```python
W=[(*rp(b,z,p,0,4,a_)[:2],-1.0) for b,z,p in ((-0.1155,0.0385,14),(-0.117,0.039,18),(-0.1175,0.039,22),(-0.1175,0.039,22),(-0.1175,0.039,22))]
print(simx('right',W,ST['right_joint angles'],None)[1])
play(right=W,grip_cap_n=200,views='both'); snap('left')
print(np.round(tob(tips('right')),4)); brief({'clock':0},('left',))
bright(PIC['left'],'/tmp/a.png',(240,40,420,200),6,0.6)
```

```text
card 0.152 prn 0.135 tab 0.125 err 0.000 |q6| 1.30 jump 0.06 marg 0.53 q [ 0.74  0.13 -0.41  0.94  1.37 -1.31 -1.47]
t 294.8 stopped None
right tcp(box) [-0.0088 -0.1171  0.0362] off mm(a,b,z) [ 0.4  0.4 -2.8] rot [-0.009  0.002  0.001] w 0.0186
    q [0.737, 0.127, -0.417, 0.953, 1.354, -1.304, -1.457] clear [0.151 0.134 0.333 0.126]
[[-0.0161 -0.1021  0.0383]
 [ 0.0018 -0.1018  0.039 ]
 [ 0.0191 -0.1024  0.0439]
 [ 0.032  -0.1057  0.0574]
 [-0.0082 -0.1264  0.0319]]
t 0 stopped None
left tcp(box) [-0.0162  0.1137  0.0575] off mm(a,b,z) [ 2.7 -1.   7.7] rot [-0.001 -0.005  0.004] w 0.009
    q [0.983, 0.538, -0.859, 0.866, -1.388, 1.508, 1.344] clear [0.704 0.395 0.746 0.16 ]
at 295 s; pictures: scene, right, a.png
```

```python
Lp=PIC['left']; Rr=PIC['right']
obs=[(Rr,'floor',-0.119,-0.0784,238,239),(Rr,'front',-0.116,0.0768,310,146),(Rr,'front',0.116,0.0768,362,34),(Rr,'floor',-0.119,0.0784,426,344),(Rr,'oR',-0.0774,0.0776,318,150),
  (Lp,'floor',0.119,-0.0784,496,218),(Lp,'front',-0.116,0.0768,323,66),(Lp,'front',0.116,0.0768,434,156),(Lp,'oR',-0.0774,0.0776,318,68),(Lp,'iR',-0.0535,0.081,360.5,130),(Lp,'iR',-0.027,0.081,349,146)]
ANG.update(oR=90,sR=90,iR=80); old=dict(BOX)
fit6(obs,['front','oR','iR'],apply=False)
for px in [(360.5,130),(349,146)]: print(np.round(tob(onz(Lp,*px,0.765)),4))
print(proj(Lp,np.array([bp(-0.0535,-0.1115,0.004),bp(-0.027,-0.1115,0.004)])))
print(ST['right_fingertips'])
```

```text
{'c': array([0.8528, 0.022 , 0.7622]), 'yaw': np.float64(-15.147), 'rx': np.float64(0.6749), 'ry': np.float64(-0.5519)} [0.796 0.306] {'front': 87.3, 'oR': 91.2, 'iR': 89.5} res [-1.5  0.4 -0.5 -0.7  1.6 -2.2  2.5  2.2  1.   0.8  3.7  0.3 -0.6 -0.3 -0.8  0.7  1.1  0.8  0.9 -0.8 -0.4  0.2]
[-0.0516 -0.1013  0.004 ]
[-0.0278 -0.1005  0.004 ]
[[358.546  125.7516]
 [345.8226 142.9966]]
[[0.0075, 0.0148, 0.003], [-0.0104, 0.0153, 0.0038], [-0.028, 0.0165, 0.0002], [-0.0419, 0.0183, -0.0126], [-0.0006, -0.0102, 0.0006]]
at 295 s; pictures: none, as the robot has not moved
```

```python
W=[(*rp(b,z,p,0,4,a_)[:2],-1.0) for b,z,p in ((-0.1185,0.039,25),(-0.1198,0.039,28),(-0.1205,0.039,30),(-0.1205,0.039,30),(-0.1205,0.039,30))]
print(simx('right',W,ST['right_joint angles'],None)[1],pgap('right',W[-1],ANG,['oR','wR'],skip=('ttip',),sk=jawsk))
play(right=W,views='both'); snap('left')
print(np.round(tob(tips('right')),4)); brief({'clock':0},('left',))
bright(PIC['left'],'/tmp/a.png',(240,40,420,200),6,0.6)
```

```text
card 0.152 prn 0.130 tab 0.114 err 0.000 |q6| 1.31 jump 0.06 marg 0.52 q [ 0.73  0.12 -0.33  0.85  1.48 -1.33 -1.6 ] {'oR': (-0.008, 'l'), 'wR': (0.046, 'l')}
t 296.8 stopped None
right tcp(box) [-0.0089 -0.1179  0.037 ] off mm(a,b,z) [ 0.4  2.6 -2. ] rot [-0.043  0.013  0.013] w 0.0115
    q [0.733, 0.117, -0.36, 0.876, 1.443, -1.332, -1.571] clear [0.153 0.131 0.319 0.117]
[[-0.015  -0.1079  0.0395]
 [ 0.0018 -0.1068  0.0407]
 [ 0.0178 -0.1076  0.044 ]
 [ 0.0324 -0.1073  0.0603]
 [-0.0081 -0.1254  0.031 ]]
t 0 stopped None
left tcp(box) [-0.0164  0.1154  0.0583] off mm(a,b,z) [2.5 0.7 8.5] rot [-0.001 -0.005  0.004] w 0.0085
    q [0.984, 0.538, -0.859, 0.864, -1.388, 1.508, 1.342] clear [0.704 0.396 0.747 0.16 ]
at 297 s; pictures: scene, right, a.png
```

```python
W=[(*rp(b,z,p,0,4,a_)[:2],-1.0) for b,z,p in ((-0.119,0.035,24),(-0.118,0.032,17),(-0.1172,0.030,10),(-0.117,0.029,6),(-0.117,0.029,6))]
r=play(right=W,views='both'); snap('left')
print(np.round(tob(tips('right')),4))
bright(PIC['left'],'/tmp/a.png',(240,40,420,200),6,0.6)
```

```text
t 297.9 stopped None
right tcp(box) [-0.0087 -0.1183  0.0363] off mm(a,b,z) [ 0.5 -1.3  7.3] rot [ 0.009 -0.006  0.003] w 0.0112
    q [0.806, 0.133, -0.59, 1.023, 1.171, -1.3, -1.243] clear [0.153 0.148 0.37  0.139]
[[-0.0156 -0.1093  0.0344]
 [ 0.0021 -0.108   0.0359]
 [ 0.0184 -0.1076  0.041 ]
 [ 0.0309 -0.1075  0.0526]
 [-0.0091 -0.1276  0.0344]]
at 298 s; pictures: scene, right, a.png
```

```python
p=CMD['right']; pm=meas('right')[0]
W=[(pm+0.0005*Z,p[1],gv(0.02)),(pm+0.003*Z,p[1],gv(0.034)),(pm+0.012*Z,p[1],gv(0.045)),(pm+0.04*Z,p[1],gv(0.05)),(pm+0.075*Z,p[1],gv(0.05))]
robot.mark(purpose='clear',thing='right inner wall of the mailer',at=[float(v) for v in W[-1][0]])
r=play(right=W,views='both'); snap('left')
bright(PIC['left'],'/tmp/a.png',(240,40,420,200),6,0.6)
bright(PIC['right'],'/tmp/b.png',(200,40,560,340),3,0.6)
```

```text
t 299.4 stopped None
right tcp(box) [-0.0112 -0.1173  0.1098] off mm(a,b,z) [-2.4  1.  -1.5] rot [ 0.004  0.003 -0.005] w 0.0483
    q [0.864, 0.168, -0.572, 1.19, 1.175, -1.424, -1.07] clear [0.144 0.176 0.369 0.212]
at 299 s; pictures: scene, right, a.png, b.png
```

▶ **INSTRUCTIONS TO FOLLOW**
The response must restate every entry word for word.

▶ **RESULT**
```python
W=[(*rp(b,z,p,0,4,a_)[:2],-1.0) for b,z,p in ((-0.1155,0.0385,14),(-0.117,0.039,18),(-0.1175,0.039,22),(-0.1175,0.039,22),(-0.1175,0.039,22))]
print(simx('right',W,ST['right_joint angles'],None)[1])
play(right=W,grip_cap_n=200,views='both'); snap('left')
print(np.round(tob(tips('right')),4)); brief({'clock':0},('left',))
bright(PIC['left'],'/tmp/a.png',(240,40,420,200),6,0.6)
```

```text
card 0.152 prn 0.135 tab 0.125 err 0.000 |q6| 1.30 jump 0.06 marg 0.53 q [ 0.74  0.13 -0.41  0.94  1.37 -1.31 -1.47]
t 294.8 stopped None
right tcp(box) [-0.0088 -0.1171  0.0362] off mm(a,b,z) [ 0.4  0.4 -2.8] rot [-0.009  0.002  0.001] w 0.0186
    q [0.737, 0.127, -0.417, 0.953, 1.354, -1.304, -1.457] clear [0.151 0.134 0.333 0.126]
[[-0.0161 -0.1021  0.0383]
 [ 0.0018 -0.1018  0.039 ]
 [ 0.0191 -0.1024  0.0439]
 [ 0.032  -0.1057  0.0574]
 [-0.0082 -0.1264  0.0319]]
t 0 stopped None
left tcp(box) [-0.0162  0.1137  0.0575] off mm(a,b,z) [ 2.7 -1.   7.7] rot [-0.001 -0.005  0.004] w 0.009
    q [0.983, 0.538, -0.859, 0.866, -1.388, 1.508, 1.344] clear [0.704 0.395 0.746 0.16 ]
at 295 s; pictures: scene, right, a.png
```

```python
Lp=PIC['left']; Rr=PIC['right']
obs=[(Rr,'floor',-0.119,-0.0784,238,239),(Rr,'front',-0.116,0.0768,310,146),(Rr,'front',0.116,0.0768,362,34),(Rr,'floor',-0.119,0.0784,426,344),(Rr,'oR',-0.0774,0.0776,318,150),
  (Lp,'floor',0.119,-0.0784,496,218),(Lp,'front',-0.116,0.0768,323,66),(Lp,'front',0.116,0.0768,434,156),(Lp,'oR',-0.0774,0.0776,318,68),(Lp,'iR',-0.0535,0.081,360.5,130),(Lp,'iR',-0.027,0.081,349,146)]
ANG.update(oR=90,sR=90,iR=80); old=dict(BOX)
fit6(obs,['front','oR','iR'],apply=False)
for px in [(360.5,130),(349,146)]: print(np.round(tob(onz(Lp,*px,0.765)),4))
print(proj(Lp,np.array([bp(-0.0535,-0.1115,0.004),bp(-0.027,-0.1115,0.004)])))
print(ST['right_fingertips'])
```

```text
{'c': array([0.8528, 0.022 , 0.7622]), 'yaw': np.float64(-15.147), 'rx': np.float64(0.6749), 'ry': np.float64(-0.5519)} [0.796 0.306] {'front': 87.3, 'oR': 91.2, 'iR': 89.5} res [-1.5  0.4 -0.5 -0.7  1.6 -2.2  2.5  2.2  1.   0.8  3.7  0.3 -0.6 -0.3 -0.8  0.7  1.1  0.8  0.9 -0.8 -0.4  0.2]
[-0.0516 -0.1013  0.004 ]
[-0.0278 -0.1005  0.004 ]
[[358.546  125.7516]
 [345.8226 142.9966]]
[[0.0075, 0.0148, 0.003], [-0.0104, 0.0153, 0.0038], [-0.028, 0.0165, 0.0002], [-0.0419, 0.0183, -0.0126], [-0.0006, -0.0102, 0.0006]]
at 295 s; pictures: none, as the robot has not moved
```

```python
W=[(*rp(b,z,p,0,4,a_)[:2],-1.0) for b,z,p in ((-0.1185,0.039,25),(-0.1198,0.039,28),(-0.1205,0.039,30),(-0.1205,0.039,30),(-0.1205,0.039,30))]
print(simx('right',W,ST['right_joint angles'],None)[1],pgap('right',W[-1],ANG,['oR','wR'],skip=('ttip',),sk=jawsk))
play(right=W,views='both'); snap('left')
print(np.round(tob(tips('right')),4)); brief({'clock':0},('left',))
bright(PIC['left'],'/tmp/a.png',(240,40,420,200),6,0.6)
```

```text
card 0.152 prn 0.130 tab 0.114 err 0.000 |q6| 1.31 jump 0.06 marg 0.52 q [ 0.73  0.12 -0.33  0.85  1.48 -1.33 -1.6 ] {'oR': (-0.008, 'l'), 'wR': (0.046, 'l')}
t 296.8 stopped None
right tcp(box) [-0.0089 -0.1179  0.037 ] off mm(a,b,z) [ 0.4  2.6 -2. ] rot [-0.043  0.013  0.013] w 0.0115
    q [0.733, 0.117, -0.36, 0.876, 1.443, -1.332, -1.571] clear [0.153 0.131 0.319 0.117]
[[-0.015  -0.1079  0.0395]
 [ 0.0018 -0.1068  0.0407]
 [ 0.0178 -0.1076  0.044 ]
 [ 0.0324 -0.1073  0.0603]
 [-0.0081 -0.1254  0.031 ]]
t 0 stopped None
left tcp(box) [-0.0164  0.1154  0.0583] off mm(a,b,z) [2.5 0.7 8.5] rot [-0.001 -0.005  0.004] w 0.0085
    q [0.984, 0.538, -0.859, 0.864, -1.388, 1.508, 1.342] clear [0.704 0.396 0.747 0.16 ]
at 297 s; pictures: scene, right, a.png
```

```python
W=[(*rp(b,z,p,0,4,a_)[:2],-1.0) for b,z,p in ((-0.119,0.035,24),(-0.118,0.032,17),(-0.1172,0.030,10),(-0.117,0.029,6),(-0.117,0.029,6))]
r=play(right=W,views='both'); snap('left')
print(np.round(tob(tips('right')),4))
bright(PIC['left'],'/tmp/a.png',(240,40,420,200),6,0.6)
```

```text
t 297.9 stopped None
right tcp(box) [-0.0087 -0.1183  0.0363] off mm(a,b,z) [ 0.5 -1.3  7.3] rot [ 0.009 -0.006  0.003] w 0.0112
    q [0.806, 0.133, -0.59, 1.023, 1.171, -1.3, -1.243] clear [0.153 0.148 0.37  0.139]
[[-0.0156 -0.1093  0.0344]
 [ 0.0021 -0.108   0.0359]
 [ 0.0184 -0.1076  0.041 ]
 [ 0.0309 -0.1075  0.0526]
 [-0.0091 -0.1276  0.0344]]
at 298 s; pictures: scene, right, a.png
```

```python
p=CMD['right']; pm=meas('right')[0]
W=[(pm+0.0005*Z,p[1],gv(0.02)),(pm+0.003*Z,p[1],gv(0.034)),(pm+0.012*Z,p[1],gv(0.045)),(pm+0.04*Z,p[1],gv(0.05)),(pm+0.075*Z,p[1],gv(0.05))]
robot.mark(purpose='clear',thing='right inner wall of the mailer',at=[float(v) for v in W[-1][0]])
r=play(right=W,views='both'); snap('left')
bright(PIC['left'],'/tmp/a.png',(240,40,420,200),6,0.6)
bright(PIC['right'],'/tmp/b.png',(200,40,560,340),3,0.6)
```

```text
t 299.4 stopped None
right tcp(box) [-0.0112 -0.1173  0.1098] off mm(a,b,z) [-2.4  1.  -1.5] rot [ 0.004  0.003 -0.005] w 0.0483
    q [0.864, 0.168, -0.572, 1.19, 1.175, -1.424, -1.07] clear [0.144 0.176 0.369 0.212]
at 299 s; pictures: scene, right, a.png, b.png
```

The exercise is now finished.